I first became interested in magic squares when I was about 10 years old, when my mother found a copy of Jerome S. Meyer's book Fun with Mathematics and bought it for me. She knew I liked math and generally looked for ways to bring me intellectual stimulation that I might not get in school. If she met someone who knew a lot about something interesting, she would invite him or her over for dinner so we could talk. It was on such an occasion that I was first introduced to Latin, a language that has continued to be of interest to me and which now plays an important role in some of my studies of mathematics.

    Meyer's book started me thinking about magic squares at age 10, and I tried to solve some problems naturally suggested by the material in the book. I was unable to solve them and forgot about them for a while, but retained an interest in magic squares as I went on to learn other mathematics, partly from school, partly from tutors my father hired to teach me algebra and calculus when I was in 7th and 8th grade, partly from browsing in the excellent math library at my high school, and eventually from being a math major in college and specializing in mathematics in grad school.

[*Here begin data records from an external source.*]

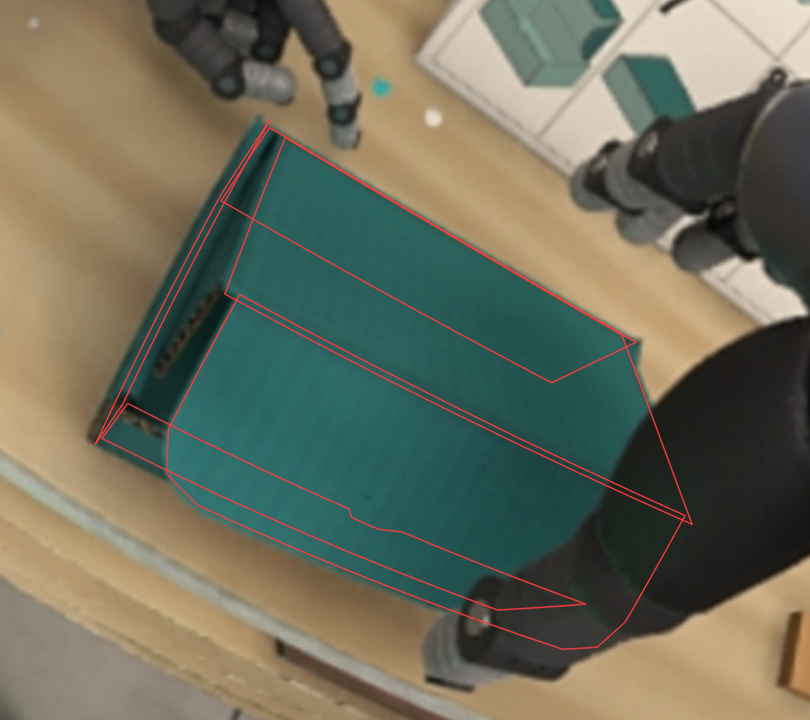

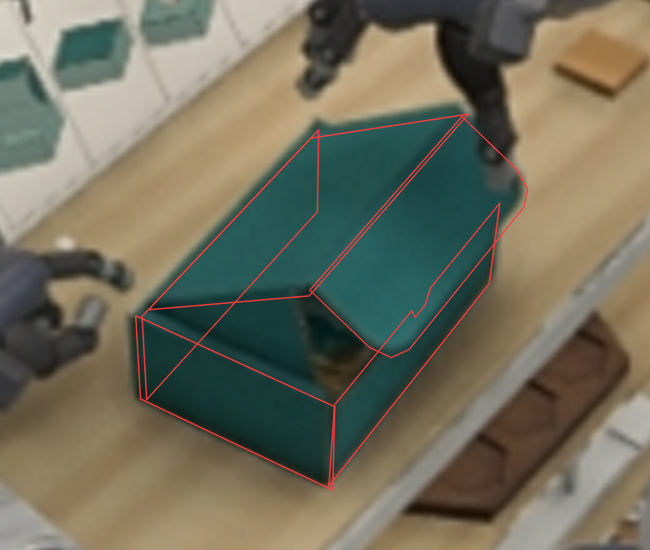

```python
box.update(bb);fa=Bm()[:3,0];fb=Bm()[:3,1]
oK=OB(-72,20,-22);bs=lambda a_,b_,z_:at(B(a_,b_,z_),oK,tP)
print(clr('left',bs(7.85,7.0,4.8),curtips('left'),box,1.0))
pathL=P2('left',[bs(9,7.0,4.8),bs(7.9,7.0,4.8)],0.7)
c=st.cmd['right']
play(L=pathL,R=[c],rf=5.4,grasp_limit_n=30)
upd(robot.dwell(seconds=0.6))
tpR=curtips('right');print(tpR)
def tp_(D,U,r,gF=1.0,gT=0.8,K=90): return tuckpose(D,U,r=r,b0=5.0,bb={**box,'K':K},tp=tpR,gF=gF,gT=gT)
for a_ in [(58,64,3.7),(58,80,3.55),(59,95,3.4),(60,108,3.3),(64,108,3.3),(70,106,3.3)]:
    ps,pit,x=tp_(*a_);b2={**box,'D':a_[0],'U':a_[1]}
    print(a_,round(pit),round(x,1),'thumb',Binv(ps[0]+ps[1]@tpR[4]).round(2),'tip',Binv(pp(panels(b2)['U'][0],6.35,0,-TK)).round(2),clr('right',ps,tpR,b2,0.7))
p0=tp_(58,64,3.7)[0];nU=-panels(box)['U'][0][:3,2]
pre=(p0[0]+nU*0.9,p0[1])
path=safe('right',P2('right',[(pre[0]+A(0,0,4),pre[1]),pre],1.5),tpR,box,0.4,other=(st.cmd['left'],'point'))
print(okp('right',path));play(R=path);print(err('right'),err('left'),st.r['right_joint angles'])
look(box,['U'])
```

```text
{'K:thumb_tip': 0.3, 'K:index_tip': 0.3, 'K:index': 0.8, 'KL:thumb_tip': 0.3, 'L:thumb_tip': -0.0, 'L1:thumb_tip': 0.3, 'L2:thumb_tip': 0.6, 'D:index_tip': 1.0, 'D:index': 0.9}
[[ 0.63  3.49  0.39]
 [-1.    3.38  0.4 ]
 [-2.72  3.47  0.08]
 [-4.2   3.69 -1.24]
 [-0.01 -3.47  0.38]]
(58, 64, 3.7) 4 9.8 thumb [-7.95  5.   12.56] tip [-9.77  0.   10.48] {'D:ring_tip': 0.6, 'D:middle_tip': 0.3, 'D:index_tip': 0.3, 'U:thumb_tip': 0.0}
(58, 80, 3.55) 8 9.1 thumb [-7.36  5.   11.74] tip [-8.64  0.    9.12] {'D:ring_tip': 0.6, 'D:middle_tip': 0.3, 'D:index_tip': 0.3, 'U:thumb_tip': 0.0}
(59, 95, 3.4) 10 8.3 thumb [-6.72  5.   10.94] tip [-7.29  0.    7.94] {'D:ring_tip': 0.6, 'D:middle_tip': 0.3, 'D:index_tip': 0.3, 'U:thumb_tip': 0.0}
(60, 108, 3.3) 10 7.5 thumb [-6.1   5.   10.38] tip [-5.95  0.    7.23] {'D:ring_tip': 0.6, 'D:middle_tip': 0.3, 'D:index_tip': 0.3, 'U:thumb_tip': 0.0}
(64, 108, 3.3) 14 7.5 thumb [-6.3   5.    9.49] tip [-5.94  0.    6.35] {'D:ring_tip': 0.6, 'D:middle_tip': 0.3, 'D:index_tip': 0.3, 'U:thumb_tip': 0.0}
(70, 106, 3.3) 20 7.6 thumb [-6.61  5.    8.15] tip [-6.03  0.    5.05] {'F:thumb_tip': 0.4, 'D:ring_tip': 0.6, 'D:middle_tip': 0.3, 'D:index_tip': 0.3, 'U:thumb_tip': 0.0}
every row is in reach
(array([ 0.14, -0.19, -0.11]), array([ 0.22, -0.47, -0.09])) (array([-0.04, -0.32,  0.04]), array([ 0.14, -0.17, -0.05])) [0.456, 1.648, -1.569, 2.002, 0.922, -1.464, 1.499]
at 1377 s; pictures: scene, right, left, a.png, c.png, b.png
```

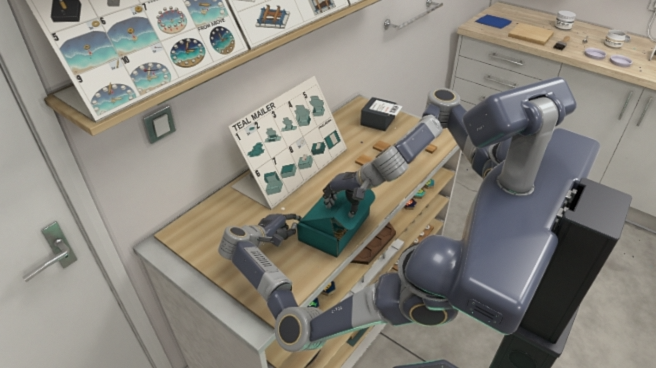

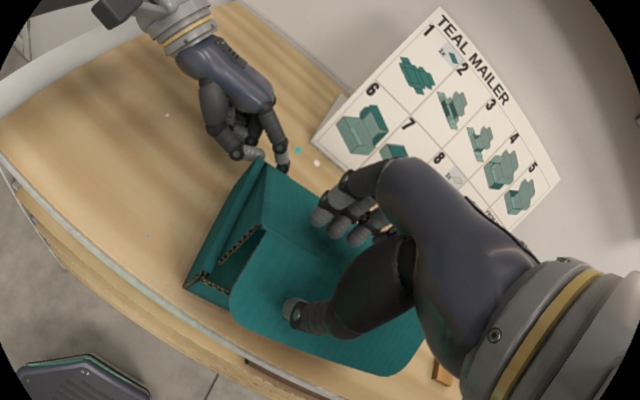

    In graduate school I realized that a puzzle that had been given to me in high school by a math club lecturer (one which I had not been able to solve at the time) was closely related to the problems I had considered in connection with Meyer's book when I was 10 years old. By exploring this unexpected connection, I eventually arrived at the some of the results I published in the American Mathematical Monthly  (see article (1) in the bibliography below). Returning to the ideas of that paper from time to time and making further improvements and innovations, I eventually arrived at other publishable results.

    Thus, even when very young and inexperienced, one can try to do original work in mathematics and other subjects. One doesn't have to wait until one has gone to college and graduate school, although it might take that long to figure out the answers, and one doesn't need anyone's permission to begin.

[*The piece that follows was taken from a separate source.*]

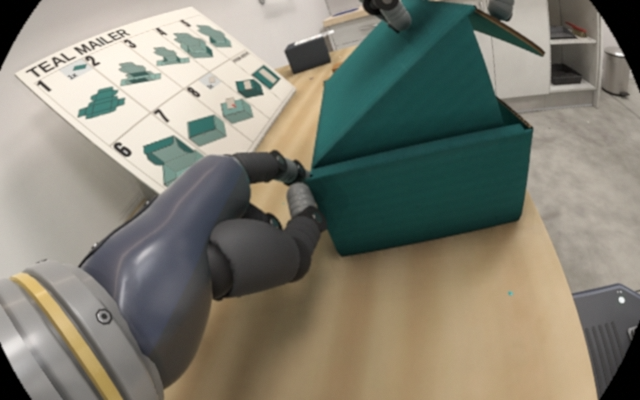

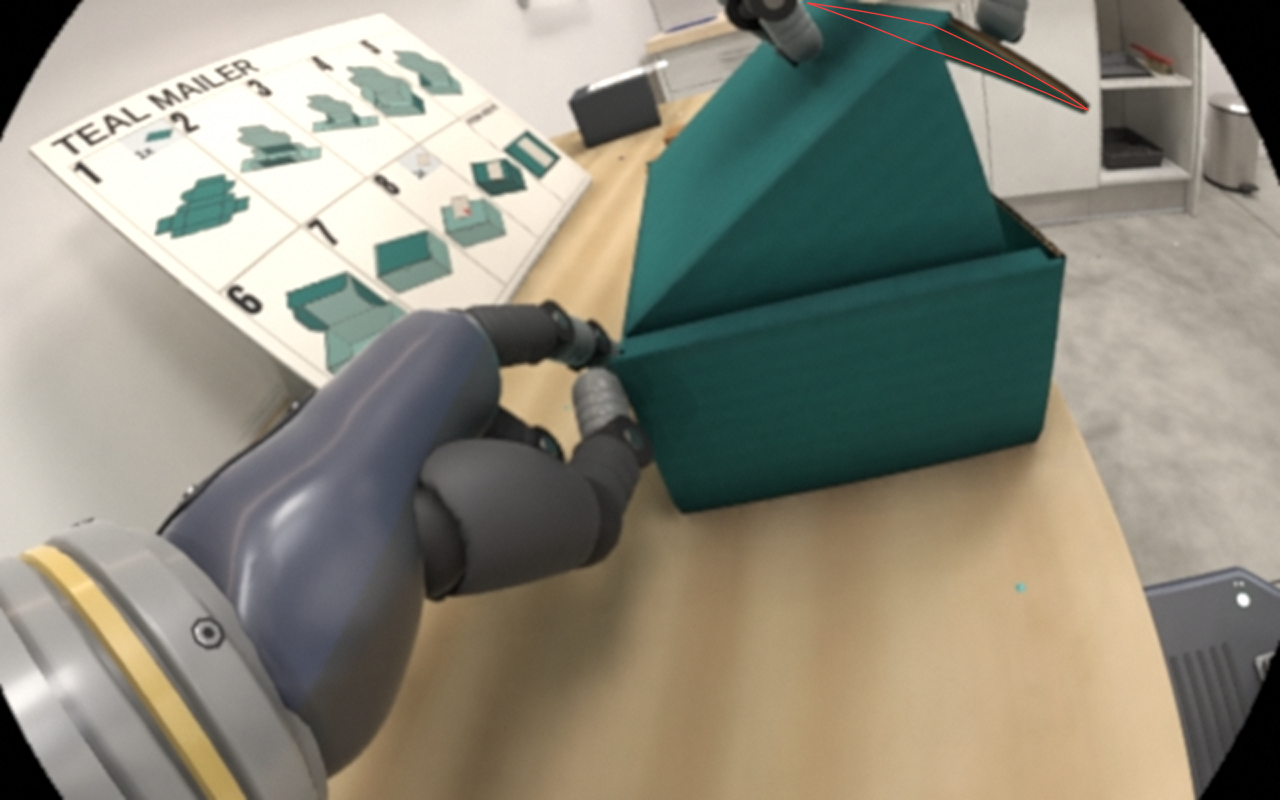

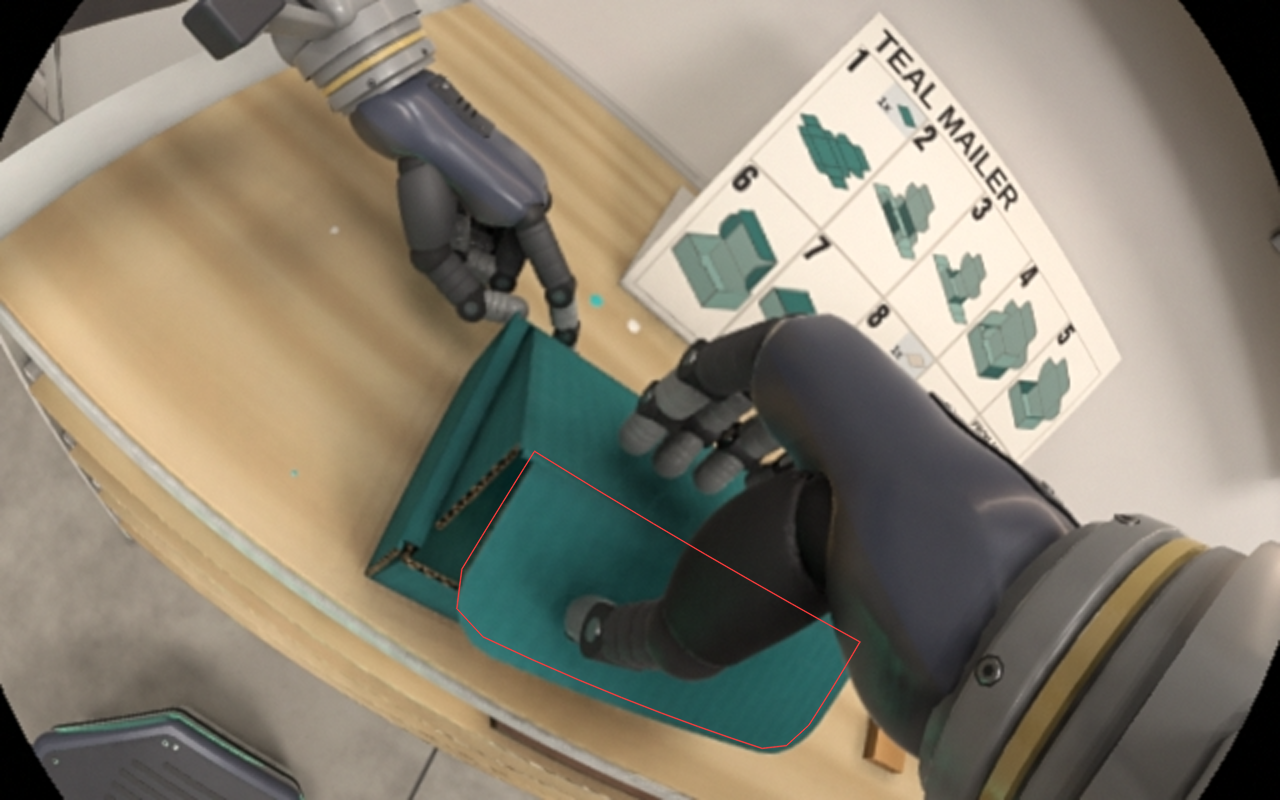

    I have published the following papers on magic squares and their higher dimensional analogues:

  1. "Magic N-Cubes and Prouhet Sequences," American Mathematical Monthly, vol.84, 1978, pp. 618-627 (with S.-Y. Robert Li).

  2. "Magic cubes and the 3-adic zeta function," Mathematical Intelligencer, vol.14, 1992, pp.14-23.

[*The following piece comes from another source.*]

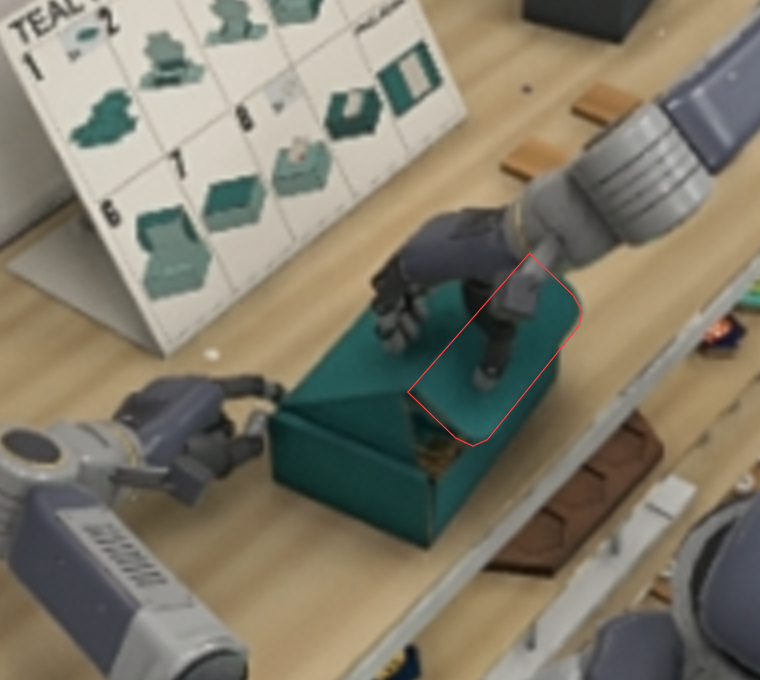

  3. "p-adic L-functions and Higher Dimensional Magic Cubes,"Journal of Number Theory, vol. 52, 1995, pp.179-197 (with Lawrence C. Washington).

  4. "Magic N-cubes Form a Free Monoid," accepted for publication by the European Journal of Combinatorics .


    I also work in other areas of mathematics such as algebraic geometry, group theory, representation theory, invariant theory, and aspects of the history of mathematics. Most professional mathematicians consider "magic squares" to be purely recreational mathematics and unworthy of their attention. I believe that, partly as a result of the above publications, this attitude may change in the future. The reason is twofold: first, as shown by article (4), it is really possible to prove general theorems about magic squares; second, the techniques of constructing magic squares are beginning to involve more and more sophisticated mathematical objects, the study of which is of independent interest to professional mathematicians, as shown in articles (1), (2), and (3).

    I became involved in producing this Web unit on magic squares after seeing a posting by Eric Sasson on the USENET newsgroup sci.math asking for contributions. I wrote to him of my work on magic squares and he and Sarah Seastone put me in touch with Suzanne Alejandre. What you are about to read is the result of our discussions.

    Basically, what is presented here is an account of the results of my papers, to the extent that they can be presented in an elementary manner. In the professional journals in which they appear, the results are presented in a fairly general setting, using concepts and terminology normally beyond the background of people who have not spent a few years studying mathematics in college or graduate school. On the other hand, it has been my own experience that the basic ideas can be presented in a very concrete and visual manner to practically anybody, regardless of their background. This experience, gathered from explaining magic squares to people I have met casually at parties, on trains, and elsewhere, has persuaded me that my results on magic squares ought to be suitable for inclusion in this project.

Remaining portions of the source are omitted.